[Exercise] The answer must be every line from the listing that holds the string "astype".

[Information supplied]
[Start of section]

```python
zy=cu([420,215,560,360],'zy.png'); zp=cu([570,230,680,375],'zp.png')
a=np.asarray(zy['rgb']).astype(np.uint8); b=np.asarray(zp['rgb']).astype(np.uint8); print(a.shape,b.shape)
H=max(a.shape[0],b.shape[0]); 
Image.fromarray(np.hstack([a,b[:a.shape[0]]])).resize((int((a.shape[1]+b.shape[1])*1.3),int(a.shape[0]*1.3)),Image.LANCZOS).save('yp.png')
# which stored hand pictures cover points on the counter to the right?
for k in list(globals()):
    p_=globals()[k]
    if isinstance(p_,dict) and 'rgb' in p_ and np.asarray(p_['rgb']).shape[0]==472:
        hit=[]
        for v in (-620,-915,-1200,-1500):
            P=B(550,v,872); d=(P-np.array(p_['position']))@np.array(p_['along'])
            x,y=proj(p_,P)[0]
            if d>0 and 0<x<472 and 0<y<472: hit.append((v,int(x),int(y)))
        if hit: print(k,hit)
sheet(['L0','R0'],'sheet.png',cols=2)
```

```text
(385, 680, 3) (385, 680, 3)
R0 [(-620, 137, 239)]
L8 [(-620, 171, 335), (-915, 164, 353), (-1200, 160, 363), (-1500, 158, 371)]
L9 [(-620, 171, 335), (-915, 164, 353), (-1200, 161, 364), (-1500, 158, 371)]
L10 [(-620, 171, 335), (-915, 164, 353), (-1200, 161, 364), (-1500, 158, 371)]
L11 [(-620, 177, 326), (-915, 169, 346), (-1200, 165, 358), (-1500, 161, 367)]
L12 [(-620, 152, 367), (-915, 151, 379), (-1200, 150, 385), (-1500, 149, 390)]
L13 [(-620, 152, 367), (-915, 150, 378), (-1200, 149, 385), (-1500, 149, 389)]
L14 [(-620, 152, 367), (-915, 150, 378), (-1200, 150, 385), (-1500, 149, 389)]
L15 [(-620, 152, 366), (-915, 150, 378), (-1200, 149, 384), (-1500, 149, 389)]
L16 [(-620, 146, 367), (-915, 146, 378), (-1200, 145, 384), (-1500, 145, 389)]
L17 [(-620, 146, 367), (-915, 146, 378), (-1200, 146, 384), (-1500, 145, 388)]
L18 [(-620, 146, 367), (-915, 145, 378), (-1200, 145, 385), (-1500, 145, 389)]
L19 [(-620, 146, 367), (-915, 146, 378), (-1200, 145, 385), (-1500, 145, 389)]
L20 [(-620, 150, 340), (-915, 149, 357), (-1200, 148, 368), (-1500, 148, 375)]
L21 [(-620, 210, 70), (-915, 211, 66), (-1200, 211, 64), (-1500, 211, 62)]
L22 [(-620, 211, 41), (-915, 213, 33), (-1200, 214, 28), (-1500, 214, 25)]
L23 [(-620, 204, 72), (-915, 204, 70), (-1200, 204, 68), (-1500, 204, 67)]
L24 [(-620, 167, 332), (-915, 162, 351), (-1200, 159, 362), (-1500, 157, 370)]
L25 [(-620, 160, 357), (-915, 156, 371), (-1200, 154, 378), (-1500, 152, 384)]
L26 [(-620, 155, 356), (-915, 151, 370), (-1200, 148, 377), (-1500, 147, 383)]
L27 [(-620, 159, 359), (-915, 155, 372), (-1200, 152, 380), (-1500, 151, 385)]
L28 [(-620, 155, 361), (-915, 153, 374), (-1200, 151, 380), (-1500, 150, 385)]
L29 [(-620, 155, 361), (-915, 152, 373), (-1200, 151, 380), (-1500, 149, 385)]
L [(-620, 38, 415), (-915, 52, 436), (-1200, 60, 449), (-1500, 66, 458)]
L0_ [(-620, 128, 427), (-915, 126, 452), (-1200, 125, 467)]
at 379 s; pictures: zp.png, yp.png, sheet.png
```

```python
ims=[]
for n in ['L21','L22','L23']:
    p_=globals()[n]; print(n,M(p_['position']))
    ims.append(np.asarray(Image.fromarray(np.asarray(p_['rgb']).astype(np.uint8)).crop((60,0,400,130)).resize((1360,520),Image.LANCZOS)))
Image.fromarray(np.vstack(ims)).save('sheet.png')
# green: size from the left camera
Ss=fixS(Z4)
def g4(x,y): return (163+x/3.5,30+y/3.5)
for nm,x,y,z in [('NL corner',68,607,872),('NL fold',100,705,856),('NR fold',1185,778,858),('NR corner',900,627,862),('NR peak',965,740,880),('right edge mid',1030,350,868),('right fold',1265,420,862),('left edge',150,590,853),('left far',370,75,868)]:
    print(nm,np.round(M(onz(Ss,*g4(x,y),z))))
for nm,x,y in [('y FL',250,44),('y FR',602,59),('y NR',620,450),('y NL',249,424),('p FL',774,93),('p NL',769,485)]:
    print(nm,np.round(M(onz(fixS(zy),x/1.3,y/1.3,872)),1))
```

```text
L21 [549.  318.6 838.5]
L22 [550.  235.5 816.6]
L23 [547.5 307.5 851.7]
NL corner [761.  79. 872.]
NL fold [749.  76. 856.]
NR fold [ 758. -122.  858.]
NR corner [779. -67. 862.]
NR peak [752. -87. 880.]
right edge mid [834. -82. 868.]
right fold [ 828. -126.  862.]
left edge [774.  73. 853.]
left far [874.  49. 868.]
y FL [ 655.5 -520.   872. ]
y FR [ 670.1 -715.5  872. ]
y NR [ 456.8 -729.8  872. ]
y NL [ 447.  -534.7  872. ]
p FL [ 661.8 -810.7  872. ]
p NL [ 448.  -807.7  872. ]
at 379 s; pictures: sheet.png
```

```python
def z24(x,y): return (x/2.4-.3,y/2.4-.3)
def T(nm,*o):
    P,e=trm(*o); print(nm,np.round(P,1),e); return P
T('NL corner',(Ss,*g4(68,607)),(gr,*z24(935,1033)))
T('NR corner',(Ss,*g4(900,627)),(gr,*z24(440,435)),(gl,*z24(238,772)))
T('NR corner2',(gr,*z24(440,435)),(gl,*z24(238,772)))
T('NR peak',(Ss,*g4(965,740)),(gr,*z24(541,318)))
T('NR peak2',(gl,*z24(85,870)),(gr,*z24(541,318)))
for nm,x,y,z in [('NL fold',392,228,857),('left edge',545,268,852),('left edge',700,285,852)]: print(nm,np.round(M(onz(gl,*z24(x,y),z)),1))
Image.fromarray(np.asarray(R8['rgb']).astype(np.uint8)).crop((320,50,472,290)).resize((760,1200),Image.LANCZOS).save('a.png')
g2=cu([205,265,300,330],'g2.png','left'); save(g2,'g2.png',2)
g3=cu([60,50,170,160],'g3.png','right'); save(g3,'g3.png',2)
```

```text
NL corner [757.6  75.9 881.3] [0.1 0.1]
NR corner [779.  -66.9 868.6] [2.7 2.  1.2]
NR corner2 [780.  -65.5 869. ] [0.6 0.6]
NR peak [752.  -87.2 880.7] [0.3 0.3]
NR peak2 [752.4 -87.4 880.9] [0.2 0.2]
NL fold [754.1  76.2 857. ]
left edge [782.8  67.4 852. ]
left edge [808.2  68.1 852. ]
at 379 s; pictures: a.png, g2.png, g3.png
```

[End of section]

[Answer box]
a=np.asarray(zy['rgb']).astype(np.uint8); b=np.asarray(zp['rgb']).astype(np.uint8); print(a.shape,b.shape)
    ims.append(np.asarray(Image.fromarray(np.asarray(p_['rgb']).astype(np.uint8)).crop((60,0,400,130)).resize((1360,520),Image.LANCZOS)))
Image.fromarray(np.asarray(R8['rgb']).astype(np.uint8)).crop((320,50,472,290)).resize((760,1200),Image.LANCZOS).save('a.png')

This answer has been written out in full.